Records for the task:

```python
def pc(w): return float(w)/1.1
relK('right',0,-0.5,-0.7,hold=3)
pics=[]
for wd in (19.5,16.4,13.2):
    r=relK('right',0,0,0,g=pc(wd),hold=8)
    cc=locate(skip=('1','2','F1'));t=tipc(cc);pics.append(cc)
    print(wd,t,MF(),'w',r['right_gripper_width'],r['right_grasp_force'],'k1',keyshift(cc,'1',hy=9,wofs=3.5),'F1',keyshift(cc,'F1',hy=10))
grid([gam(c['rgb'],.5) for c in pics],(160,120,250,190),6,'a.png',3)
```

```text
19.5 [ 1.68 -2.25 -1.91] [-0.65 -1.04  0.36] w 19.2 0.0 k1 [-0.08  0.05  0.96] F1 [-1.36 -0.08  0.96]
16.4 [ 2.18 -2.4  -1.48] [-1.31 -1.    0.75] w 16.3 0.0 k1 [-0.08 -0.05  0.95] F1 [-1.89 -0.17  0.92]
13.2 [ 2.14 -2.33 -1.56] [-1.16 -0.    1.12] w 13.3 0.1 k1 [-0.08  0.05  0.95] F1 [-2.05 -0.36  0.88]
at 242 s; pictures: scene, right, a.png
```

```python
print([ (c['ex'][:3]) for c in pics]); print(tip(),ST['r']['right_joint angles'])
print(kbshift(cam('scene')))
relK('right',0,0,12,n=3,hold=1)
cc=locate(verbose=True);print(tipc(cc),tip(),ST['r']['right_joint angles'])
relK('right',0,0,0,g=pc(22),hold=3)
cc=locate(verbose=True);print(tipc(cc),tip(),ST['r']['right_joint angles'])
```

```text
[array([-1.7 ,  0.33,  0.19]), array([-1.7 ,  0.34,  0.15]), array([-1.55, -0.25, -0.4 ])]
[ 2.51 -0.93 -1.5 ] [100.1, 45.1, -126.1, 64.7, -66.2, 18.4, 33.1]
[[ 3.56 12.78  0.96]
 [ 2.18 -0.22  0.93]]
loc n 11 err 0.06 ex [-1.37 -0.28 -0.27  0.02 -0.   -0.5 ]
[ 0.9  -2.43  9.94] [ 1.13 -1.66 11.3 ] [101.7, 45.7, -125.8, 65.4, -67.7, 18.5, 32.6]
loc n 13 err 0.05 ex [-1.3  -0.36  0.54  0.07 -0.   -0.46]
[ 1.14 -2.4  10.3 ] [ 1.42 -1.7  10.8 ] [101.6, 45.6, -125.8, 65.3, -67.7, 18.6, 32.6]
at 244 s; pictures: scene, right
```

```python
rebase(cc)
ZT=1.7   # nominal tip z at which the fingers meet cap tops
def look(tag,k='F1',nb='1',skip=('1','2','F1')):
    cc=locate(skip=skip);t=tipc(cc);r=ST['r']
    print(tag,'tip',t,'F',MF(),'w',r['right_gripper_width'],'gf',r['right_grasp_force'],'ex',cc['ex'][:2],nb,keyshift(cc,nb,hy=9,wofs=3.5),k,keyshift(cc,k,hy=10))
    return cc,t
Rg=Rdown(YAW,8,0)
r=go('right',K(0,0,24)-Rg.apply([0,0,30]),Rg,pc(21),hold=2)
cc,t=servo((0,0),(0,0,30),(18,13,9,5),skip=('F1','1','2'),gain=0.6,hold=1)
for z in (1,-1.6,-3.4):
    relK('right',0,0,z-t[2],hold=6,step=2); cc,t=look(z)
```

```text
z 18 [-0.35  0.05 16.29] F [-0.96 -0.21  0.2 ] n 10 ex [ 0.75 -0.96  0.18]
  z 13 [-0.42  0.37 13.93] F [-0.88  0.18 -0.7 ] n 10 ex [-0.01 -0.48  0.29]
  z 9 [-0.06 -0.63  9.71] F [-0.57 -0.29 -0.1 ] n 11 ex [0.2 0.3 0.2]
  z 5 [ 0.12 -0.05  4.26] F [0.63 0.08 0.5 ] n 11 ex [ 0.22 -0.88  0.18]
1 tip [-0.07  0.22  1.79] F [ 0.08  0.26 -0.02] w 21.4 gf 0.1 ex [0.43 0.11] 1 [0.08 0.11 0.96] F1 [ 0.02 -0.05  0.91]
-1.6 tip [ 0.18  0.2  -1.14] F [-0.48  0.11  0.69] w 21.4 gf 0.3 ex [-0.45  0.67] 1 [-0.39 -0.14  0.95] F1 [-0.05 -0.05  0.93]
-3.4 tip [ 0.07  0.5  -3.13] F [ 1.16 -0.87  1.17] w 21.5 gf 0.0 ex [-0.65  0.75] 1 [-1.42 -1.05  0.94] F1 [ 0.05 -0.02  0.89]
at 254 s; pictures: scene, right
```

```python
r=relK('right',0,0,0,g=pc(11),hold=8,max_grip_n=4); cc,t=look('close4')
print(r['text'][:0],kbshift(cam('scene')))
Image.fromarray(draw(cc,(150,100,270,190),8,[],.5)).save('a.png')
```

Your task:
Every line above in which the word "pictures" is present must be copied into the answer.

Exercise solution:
at 242 s; pictures: scene, right, a.png
at 244 s; pictures: scene, right
at 254 s; pictures: scene, right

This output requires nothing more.